Noch hatte Gerasim nicht zu Ende gesprochen, als der gelbe, lange Fjodor Melnitschny vortrat und finster begann: »Das ist es eben: die Herrschaft gibt zu den Soldaten, wen es ihr beliebt, und dann mag die Gemeinde sehen, wie sie zurechtkommt. Die Gemeinde hat bestimmt, daß dein Sohn gehen soll; wenn du das nicht willst, dann bitte die gnädige Frau; vielleicht wird sie mir, einem einzigen Sohne, befehlen, Soldat zu werden. Ein schönes Gesetz!« sagte er gallig und trat mit einer wegwerfenden Handbewegung wieder auf seinen früheren Platz.

Der rothaarige Roman, dessen Sohn in Aussicht genommen war, hob den Kopf in die Höhe und sagte: »Ja, ja, so ist es!« und setzte sich vor Ärger sogar auf eine Stufe der Freitreppe.

Aber das waren noch nicht alle Stimmen, die auf einmal losredeten. Außer den hinten Stehenden, die von ihren Geschäften sprachen, vergaßen auch die Schwätzer ihre Pflicht und Schuldigkeit nicht.

»Ja, wirklich, rechtgläubige Gemeindeversammlung,« sagte der kleine Schidkow, Dutlows Worte wiederholend, »ihr müßt nach den Geboten des Christentums entscheiden. Nach den Geboten des Christentums müßt ihr entscheiden, liebe Brüder!«

»Man muß nach seinem Gewissen entscheiden, du mein lieber Freund«, sagte der gutmütige Chrapkow und zupfte den alten Dutlow am Schafpelz. Und das von Gerasim Kopylow Gesagte wiederholend, fuhr er fort: »Es war der Wille der Herrschaft und nicht ein Beschluß der Gemeindeversammlung.«

»Das ist richtig; so war es!« sagten andere.

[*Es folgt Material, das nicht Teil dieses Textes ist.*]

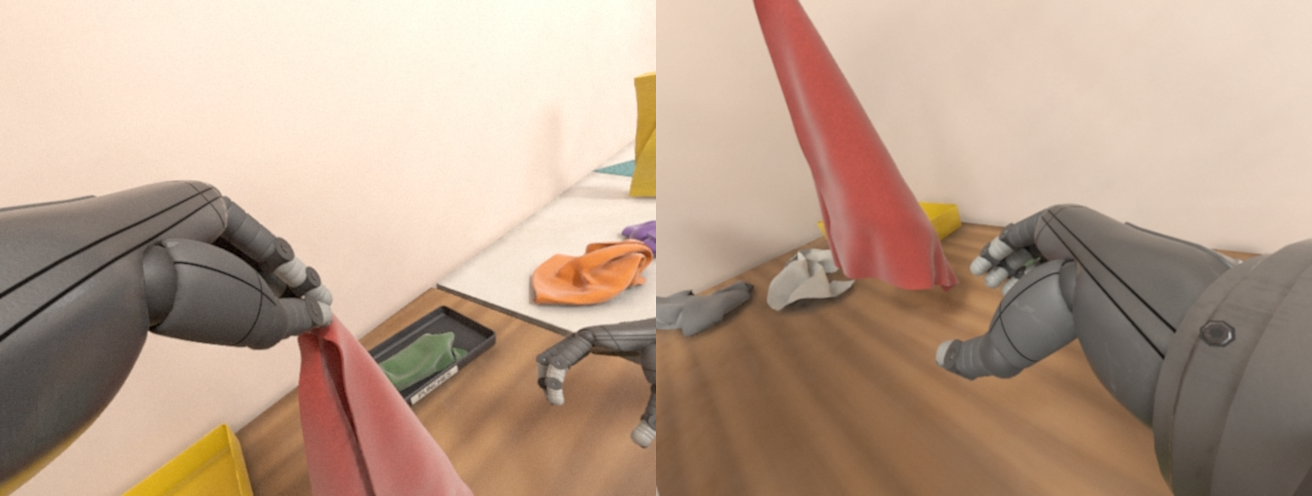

»Wo ist hier ein Betrunkener, der etwas zusammenschwatzt?« erwiderte Rjesun. »Hast du mir vielleicht etwas zu trinken gegeben, oder will dein Sohn, den man betrunken auf der Landstraße aufgelesen hat, mir Trunksucht vorwerfen? Nun, Brüder, wir müssen zu einer Entscheidung kommen. Wenn ihr Dutlow verschonen wollt, so greift nicht nur auf die Zweisöhnigen, sondern auch auf die Einsöhnigen zurück; dann kann er uns auslachen.«

»Ein Dutlow muß Soldat werden; was ist da viel zu reden!«

»Selbstverständlich müssen zuerst die Dreisöhnigen losen«, riefen mehrere Stimmen.

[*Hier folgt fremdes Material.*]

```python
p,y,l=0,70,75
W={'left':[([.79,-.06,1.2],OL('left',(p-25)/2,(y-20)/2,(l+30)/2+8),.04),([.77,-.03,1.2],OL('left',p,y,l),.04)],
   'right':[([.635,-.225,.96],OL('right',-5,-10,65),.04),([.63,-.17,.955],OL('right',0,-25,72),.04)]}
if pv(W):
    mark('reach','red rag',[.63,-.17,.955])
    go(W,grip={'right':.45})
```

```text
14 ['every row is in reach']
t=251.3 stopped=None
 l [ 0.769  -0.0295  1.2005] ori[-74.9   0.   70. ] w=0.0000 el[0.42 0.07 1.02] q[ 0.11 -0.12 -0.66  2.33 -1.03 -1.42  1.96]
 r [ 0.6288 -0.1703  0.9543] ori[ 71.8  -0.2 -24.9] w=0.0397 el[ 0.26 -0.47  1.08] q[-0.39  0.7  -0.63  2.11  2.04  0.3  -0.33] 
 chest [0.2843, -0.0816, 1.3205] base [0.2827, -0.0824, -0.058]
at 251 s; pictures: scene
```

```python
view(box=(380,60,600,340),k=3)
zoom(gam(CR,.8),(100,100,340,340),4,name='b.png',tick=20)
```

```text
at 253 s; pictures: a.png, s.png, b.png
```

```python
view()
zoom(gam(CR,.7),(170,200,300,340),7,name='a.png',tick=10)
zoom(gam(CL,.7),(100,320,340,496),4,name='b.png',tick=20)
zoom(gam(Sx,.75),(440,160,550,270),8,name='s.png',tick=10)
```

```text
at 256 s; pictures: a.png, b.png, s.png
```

»Wir müssen noch abwarten, was die gnädige Frau befiehlt; Jegor Michailowitsch hat gesagt, sie wolle einen vom Hofgesinde als Rekruten geben«, sagte jemand.

Diese Bemerkung hemmte den Streit eine kleine Weile; aber bald entbrannte er von neuem und ging wieder in persönliche Angriffe über.

Ignat, von dem Rjesun gesagt hatte, man habe ihn betrunken auf der Landstraße aufgelesen, suchte seinem Gegner nachzuweisen, daß dieser durchreisenden Zimmerleuten eine Säge gestohlen und sein Weib in betrunkenem Zustande beinah zu Tode geprügelt habe.

Rjesun erwiderte, er prügle sein Weib, wenn er nüchtern und wenn er betrunken sei, aber immer noch zu wenig, und brachte durch diese Bemerkung alle zum Lachen. Aber durch die Beschuldigung wegen der Säge fühlte er sich auf einmal beleidigt, ging näher auf Ignat zu und fragte ihn:

»Wer hat gestohlen?«

»Du hast gestohlen«, antwortete der kräftige Ignat dreist und trat seinerseits noch näher an ihn heran.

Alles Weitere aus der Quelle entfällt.